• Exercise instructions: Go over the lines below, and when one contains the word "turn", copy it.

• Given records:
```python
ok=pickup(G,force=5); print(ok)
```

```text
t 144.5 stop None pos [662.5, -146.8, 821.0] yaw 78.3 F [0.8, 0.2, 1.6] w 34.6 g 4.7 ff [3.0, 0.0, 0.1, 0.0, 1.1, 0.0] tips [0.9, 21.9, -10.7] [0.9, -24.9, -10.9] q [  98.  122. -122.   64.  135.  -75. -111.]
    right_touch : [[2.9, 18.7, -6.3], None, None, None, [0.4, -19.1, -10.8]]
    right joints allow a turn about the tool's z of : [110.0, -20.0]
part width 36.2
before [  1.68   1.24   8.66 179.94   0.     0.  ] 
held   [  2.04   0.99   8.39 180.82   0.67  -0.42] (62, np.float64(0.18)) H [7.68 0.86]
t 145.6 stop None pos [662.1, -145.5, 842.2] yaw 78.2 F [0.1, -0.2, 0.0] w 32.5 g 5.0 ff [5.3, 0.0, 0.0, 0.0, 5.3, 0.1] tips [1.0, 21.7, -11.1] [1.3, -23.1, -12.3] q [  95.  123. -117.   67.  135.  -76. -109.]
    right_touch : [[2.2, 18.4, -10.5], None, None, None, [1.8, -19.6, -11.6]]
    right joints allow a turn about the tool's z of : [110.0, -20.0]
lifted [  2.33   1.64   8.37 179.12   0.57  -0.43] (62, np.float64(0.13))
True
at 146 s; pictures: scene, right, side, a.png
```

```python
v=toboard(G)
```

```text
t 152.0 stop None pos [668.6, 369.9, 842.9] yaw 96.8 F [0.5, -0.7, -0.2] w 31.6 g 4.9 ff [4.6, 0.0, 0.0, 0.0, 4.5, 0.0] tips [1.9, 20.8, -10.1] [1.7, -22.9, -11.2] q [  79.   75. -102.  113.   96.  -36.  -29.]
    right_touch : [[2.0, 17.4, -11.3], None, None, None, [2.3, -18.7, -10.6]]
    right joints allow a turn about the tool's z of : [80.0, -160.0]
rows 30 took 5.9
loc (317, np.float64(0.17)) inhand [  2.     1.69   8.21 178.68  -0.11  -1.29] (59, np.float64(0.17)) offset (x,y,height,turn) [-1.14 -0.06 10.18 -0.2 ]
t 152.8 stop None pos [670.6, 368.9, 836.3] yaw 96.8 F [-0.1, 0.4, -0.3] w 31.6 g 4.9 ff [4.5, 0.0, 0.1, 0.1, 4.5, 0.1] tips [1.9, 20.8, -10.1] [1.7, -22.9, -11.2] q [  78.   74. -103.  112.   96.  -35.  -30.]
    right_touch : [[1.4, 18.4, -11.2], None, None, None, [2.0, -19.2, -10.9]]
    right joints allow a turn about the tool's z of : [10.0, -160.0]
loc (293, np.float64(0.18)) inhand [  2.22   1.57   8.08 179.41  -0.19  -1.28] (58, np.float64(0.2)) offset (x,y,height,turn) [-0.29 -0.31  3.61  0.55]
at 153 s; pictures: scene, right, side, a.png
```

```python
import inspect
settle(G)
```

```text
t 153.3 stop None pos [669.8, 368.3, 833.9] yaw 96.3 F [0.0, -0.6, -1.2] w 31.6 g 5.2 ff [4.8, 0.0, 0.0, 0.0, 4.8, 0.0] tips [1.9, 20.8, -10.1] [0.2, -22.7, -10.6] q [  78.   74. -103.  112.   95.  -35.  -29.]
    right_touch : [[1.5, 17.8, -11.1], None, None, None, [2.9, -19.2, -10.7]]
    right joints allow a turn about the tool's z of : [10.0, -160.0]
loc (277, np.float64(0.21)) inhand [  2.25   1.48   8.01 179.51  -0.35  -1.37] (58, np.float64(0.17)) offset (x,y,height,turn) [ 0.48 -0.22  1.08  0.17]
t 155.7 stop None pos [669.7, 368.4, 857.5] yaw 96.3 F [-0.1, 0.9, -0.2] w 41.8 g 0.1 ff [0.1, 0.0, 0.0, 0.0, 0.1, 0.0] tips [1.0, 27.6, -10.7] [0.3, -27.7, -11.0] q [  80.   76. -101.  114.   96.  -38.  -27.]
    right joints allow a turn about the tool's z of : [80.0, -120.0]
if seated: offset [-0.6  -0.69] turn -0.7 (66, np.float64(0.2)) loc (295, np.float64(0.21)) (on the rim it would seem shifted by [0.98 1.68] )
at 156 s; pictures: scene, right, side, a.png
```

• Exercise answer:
    right joints allow a turn about the tool's z of : [110.0, -20.0]
    right joints allow a turn about the tool's z of : [110.0, -20.0]
    right joints allow a turn about the tool's z of : [80.0, -160.0]
loc (317, np.float64(0.17)) inhand [  2.     1.69   8.21 178.68  -0.11  -1.29] (59, np.float64(0.17)) offset (x,y,height,turn) [-1.14 -0.06 10.18 -0.2 ]
    right joints allow a turn about the tool's z of : [10.0, -160.0]
loc (293, np.float64(0.18)) inhand [  2.22   1.57   8.08 179.41  -0.19  -1.28] (58, np.float64(0.2)) offset (x,y,height,turn) [-0.29 -0.31  3.61  0.55]
    right joints allow a turn about the tool's z of : [10.0, -160.0]
loc (277, np.float64(0.21)) inhand [  2.25   1.48   8.01 179.51  -0.35  -1.37] (58, np.float64(0.17)) offset (x,y,height,turn) [ 0.48 -0.22  1.08  0.17]
    right joints allow a turn about the tool's z of : [80.0, -120.0]
if seated: offset [-0.6  -0.69] turn -0.7 (66, np.float64(0.2)) loc (295, np.float64(0.21)) (on the rim it would seem shifted by [0.98 1.68] )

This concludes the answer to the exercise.